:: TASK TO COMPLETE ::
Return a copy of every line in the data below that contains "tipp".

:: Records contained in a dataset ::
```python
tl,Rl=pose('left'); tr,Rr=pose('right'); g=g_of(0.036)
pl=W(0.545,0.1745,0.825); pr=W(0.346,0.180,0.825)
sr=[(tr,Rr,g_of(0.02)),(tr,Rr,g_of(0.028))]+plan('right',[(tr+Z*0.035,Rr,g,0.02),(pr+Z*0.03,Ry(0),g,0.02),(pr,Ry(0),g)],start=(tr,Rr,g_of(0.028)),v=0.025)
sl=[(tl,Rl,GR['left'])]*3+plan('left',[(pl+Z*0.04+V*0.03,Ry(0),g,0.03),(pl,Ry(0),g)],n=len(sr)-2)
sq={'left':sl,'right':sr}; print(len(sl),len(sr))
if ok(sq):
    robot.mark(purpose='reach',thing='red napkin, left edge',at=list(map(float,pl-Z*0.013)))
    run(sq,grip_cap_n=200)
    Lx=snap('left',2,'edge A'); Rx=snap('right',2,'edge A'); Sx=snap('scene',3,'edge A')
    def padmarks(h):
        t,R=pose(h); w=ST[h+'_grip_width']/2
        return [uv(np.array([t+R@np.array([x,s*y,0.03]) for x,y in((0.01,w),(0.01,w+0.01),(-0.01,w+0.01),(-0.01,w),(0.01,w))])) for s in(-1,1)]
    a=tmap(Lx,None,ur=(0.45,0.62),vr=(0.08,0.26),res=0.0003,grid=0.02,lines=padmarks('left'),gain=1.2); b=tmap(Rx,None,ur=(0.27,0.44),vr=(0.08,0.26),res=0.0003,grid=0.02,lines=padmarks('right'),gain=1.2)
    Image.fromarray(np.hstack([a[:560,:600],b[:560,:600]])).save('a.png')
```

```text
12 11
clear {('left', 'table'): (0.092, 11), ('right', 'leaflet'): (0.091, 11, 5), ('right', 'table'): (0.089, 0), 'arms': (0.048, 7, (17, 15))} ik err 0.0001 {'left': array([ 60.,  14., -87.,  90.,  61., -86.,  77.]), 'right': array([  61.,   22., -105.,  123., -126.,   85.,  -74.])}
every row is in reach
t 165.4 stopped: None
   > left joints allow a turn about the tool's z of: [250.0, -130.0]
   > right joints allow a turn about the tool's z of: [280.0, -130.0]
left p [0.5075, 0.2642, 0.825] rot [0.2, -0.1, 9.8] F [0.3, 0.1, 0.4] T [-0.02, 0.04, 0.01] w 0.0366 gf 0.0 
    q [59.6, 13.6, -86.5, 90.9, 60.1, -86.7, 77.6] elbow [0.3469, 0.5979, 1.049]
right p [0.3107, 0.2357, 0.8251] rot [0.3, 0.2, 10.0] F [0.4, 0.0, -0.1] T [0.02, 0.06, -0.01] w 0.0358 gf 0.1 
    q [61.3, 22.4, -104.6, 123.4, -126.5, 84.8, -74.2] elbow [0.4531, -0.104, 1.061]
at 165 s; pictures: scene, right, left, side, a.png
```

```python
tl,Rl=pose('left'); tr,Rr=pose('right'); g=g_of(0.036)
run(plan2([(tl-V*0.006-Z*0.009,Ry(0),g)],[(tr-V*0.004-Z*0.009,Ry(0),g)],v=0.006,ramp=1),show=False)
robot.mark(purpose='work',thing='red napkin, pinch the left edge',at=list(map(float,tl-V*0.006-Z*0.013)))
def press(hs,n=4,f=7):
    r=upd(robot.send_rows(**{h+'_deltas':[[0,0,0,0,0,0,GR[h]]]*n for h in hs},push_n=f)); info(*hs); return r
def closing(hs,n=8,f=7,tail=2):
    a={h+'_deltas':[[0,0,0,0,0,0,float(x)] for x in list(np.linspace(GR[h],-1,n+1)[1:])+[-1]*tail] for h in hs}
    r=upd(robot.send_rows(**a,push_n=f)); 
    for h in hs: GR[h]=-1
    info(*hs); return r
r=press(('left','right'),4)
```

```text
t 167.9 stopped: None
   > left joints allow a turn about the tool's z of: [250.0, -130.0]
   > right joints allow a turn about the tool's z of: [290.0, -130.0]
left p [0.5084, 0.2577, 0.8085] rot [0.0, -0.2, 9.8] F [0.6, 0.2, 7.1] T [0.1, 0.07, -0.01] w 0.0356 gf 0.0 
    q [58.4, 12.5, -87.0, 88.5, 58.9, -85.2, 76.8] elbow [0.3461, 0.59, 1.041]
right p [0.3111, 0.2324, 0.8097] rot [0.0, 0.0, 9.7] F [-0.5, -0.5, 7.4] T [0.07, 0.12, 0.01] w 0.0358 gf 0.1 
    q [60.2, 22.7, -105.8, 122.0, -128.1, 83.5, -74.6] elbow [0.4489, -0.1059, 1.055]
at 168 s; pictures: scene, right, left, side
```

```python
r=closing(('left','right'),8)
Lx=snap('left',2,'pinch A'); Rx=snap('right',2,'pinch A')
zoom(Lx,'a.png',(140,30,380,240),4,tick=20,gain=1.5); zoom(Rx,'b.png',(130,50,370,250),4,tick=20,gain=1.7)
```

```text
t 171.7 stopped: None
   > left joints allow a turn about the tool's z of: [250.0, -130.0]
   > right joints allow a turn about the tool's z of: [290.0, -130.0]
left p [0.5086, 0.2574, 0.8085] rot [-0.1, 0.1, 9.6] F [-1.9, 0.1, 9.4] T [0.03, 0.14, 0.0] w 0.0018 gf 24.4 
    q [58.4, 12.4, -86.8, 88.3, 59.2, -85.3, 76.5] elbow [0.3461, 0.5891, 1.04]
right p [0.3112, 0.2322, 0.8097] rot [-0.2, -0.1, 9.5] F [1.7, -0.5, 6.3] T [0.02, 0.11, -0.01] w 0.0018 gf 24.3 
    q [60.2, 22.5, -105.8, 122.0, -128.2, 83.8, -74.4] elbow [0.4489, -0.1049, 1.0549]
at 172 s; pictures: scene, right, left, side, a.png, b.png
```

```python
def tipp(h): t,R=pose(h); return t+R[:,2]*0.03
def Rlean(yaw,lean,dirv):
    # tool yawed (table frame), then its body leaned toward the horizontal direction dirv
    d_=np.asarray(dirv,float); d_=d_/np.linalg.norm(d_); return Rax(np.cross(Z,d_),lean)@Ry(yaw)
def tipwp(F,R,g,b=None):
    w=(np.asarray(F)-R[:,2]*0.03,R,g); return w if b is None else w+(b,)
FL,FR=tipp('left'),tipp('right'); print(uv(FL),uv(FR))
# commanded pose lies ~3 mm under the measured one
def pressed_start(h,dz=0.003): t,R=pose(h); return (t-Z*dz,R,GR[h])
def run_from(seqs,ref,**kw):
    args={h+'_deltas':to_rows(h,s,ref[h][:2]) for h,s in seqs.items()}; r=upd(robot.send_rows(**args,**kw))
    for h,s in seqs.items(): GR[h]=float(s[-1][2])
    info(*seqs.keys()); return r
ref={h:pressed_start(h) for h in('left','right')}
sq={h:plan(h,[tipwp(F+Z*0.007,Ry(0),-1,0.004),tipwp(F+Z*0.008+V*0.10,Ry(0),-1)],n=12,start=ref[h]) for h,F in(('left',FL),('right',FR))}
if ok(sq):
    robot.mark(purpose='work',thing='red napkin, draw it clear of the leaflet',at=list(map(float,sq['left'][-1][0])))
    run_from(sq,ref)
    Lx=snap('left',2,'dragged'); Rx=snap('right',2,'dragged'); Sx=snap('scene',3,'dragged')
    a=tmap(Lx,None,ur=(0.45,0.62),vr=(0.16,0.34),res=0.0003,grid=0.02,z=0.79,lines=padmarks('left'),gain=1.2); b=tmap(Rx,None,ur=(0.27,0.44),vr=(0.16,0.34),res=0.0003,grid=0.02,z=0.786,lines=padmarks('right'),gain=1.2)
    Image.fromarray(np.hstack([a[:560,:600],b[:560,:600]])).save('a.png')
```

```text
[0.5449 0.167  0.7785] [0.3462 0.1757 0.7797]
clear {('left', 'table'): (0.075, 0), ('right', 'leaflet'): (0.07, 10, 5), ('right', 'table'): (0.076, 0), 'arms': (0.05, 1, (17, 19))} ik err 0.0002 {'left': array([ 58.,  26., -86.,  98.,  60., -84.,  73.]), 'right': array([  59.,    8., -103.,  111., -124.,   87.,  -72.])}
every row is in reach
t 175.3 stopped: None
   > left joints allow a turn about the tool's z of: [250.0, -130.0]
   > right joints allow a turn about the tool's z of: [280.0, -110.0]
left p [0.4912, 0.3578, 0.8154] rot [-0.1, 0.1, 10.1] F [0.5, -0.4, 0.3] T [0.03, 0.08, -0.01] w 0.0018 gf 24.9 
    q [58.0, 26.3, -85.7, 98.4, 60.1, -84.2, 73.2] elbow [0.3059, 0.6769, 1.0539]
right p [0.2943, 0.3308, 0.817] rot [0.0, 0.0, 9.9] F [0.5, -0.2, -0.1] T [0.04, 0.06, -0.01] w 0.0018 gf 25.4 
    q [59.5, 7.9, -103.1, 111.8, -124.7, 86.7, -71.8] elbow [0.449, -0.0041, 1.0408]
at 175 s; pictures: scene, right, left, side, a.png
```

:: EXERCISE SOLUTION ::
def tipp(h): t,R=pose(h); return t+R[:,2]*0.03
FL,FR=tipp('left'),tipp('right'); print(uv(FL),uv(FR))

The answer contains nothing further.